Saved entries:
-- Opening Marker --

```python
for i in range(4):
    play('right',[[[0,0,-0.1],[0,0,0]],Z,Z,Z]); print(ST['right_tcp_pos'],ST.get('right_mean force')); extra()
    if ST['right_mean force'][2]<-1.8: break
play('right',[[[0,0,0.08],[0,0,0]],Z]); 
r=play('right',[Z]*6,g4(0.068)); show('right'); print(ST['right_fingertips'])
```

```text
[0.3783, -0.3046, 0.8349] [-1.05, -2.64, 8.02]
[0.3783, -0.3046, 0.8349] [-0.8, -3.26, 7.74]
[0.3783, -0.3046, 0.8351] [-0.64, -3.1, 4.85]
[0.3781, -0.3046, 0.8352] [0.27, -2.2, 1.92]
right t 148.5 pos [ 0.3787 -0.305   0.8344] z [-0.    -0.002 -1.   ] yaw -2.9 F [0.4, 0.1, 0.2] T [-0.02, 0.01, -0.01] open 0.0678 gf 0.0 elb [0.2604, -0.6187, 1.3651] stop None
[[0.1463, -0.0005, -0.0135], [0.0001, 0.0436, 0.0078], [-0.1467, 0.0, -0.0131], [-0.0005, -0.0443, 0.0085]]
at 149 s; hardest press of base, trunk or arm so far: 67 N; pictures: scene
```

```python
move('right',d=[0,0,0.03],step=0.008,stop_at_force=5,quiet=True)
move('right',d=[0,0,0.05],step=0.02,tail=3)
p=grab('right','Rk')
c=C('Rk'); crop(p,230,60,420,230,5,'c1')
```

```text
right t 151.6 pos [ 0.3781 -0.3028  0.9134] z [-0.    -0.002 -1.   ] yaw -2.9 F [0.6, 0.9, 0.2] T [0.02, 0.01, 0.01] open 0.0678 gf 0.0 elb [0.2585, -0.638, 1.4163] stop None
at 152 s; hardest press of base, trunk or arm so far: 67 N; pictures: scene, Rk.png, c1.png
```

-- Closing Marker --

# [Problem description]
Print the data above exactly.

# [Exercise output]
```python
for i in range(4):
    play('right',[[[0,0,-0.1],[0,0,0]],Z,Z,Z]); print(ST['right_tcp_pos'],ST.get('right_mean force')); extra()
    if ST['right_mean force'][2]<-1.8: break
play('right',[[[0,0,0.08],[0,0,0]],Z]); 
r=play('right',[Z]*6,g4(0.068)); show('right'); print(ST['right_fingertips'])
```

```text
[0.3783, -0.3046, 0.8349] [-1.05, -2.64, 8.02]
[0.3783, -0.3046, 0.8349] [-0.8, -3.26, 7.74]
[0.3783, -0.3046, 0.8351] [-0.64, -3.1, 4.85]
[0.3781, -0.3046, 0.8352] [0.27, -2.2, 1.92]
right t 148.5 pos [ 0.3787 -0.305   0.8344] z [-0.    -0.002 -1.   ] yaw -2.9 F [0.4, 0.1, 0.2] T [-0.02, 0.01, -0.01] open 0.0678 gf 0.0 elb [0.2604, -0.6187, 1.3651] stop None
[[0.1463, -0.0005, -0.0135], [0.0001, 0.0436, 0.0078], [-0.1467, 0.0, -0.0131], [-0.0005, -0.0443, 0.0085]]
at 149 s; hardest press of base, trunk or arm so far: 67 N; pictures: scene
```

```python
move('right',d=[0,0,0.03],step=0.008,stop_at_force=5,quiet=True)
move('right',d=[0,0,0.05],step=0.02,tail=3)
p=grab('right','Rk')
c=C('Rk'); crop(p,230,60,420,230,5,'c1')
```

```text
right t 151.6 pos [ 0.3781 -0.3028  0.9134] z [-0.    -0.002 -1.   ] yaw -2.9 F [0.6, 0.9, 0.2] T [0.02, 0.01, 0.01] open 0.0678 gf 0.0 elb [0.2585, -0.638, 1.4163] stop None
at 152 s; hardest press of base, trunk or arm so far: 67 N; pictures: scene, Rk.png, c1.png
```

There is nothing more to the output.